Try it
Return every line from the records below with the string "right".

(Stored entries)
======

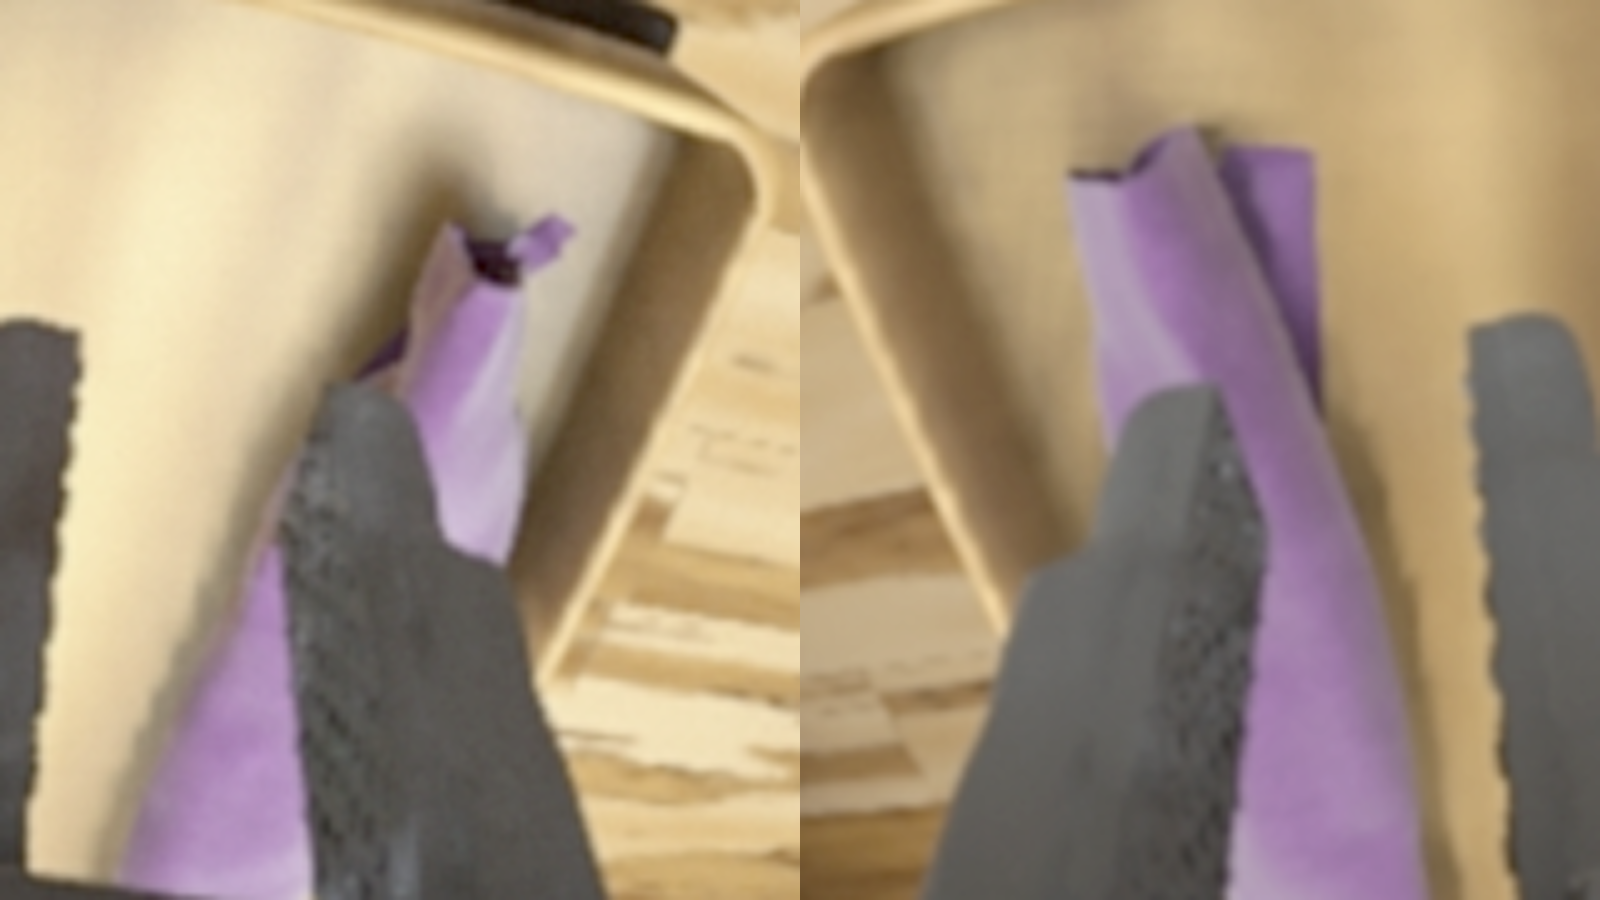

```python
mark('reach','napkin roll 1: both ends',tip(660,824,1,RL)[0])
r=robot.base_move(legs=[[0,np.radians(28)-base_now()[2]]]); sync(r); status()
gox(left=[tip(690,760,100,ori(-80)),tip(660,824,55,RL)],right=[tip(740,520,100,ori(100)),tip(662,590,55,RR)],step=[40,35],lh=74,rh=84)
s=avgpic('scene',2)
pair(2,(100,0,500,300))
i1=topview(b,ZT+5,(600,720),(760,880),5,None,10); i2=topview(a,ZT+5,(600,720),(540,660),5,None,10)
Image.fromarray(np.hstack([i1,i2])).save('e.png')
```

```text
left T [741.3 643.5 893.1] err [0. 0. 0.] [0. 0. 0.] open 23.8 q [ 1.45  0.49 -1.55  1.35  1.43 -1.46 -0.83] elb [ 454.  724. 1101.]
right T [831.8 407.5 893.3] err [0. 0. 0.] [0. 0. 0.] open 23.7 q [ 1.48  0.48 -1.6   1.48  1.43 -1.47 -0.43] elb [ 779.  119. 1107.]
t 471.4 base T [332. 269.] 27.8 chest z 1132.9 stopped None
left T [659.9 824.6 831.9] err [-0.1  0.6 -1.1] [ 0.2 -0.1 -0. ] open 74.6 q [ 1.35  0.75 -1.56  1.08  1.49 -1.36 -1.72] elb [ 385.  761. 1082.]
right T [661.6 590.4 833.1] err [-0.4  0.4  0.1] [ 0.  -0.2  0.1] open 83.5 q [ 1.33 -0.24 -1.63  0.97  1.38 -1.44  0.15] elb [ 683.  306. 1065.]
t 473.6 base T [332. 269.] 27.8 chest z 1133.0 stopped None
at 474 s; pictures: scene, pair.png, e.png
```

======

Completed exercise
gox(left=[tip(690,760,100,ori(-80)),tip(660,824,55,RL)],right=[tip(740,520,100,ori(100)),tip(662,590,55,RR)],step=[40,35],lh=74,rh=84)
right T [831.8 407.5 893.3] err [0. 0. 0.] [0. 0. 0.] open 23.7 q [ 1.48  0.48 -1.6   1.48  1.43 -1.47 -0.43] elb [ 779.  119. 1107.]
right T [661.6 590.4 833.1] err [-0.4  0.4  0.1] [ 0.  -0.2  0.1] open 83.5 q [ 1.33 -0.24 -1.63  0.97  1.38 -1.44  0.15] elb [ 683.  306. 1065.]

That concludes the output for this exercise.